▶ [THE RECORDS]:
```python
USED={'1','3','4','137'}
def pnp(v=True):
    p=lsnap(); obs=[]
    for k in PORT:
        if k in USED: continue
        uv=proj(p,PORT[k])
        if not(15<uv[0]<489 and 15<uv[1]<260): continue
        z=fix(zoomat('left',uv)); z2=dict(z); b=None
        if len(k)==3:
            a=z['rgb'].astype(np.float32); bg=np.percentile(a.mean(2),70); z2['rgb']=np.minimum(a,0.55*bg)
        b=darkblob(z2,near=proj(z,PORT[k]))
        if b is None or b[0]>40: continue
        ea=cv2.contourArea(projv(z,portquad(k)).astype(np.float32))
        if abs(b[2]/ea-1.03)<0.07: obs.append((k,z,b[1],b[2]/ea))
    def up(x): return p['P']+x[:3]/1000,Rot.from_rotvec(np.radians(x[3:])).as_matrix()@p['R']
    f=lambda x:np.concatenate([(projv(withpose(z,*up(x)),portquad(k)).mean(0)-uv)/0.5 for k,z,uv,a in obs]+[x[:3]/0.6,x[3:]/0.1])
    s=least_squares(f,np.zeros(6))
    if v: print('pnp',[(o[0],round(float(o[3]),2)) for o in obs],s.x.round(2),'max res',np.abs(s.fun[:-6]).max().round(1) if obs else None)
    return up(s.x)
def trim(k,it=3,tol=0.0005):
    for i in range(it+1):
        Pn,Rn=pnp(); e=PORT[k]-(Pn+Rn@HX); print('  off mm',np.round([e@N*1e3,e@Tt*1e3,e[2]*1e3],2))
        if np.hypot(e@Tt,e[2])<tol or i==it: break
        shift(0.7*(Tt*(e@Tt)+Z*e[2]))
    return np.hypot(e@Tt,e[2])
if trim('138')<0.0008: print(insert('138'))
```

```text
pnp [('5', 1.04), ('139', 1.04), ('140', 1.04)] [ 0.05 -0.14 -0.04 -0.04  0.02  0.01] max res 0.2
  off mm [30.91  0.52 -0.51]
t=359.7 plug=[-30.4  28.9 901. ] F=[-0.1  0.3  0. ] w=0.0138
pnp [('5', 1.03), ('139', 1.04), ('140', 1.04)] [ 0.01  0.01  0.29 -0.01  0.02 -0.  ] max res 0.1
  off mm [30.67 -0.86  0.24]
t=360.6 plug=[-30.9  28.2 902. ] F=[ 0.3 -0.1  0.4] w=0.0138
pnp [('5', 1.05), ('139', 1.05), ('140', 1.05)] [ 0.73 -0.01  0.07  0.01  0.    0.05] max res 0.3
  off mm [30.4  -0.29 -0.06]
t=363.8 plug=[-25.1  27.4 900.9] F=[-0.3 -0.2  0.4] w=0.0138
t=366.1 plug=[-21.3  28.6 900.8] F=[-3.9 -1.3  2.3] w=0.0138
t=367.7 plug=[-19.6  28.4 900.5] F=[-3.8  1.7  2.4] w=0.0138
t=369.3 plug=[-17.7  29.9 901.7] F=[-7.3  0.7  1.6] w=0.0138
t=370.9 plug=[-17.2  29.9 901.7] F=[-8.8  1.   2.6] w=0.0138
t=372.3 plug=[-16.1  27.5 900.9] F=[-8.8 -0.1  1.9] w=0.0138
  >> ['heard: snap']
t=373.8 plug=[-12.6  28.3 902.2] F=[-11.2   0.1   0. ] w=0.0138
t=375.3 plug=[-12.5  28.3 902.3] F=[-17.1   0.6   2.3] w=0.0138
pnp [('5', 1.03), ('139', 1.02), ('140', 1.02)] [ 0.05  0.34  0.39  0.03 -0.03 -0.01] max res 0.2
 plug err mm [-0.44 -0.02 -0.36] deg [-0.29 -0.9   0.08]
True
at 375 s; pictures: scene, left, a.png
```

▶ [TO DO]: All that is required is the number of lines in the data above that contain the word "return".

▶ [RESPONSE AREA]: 3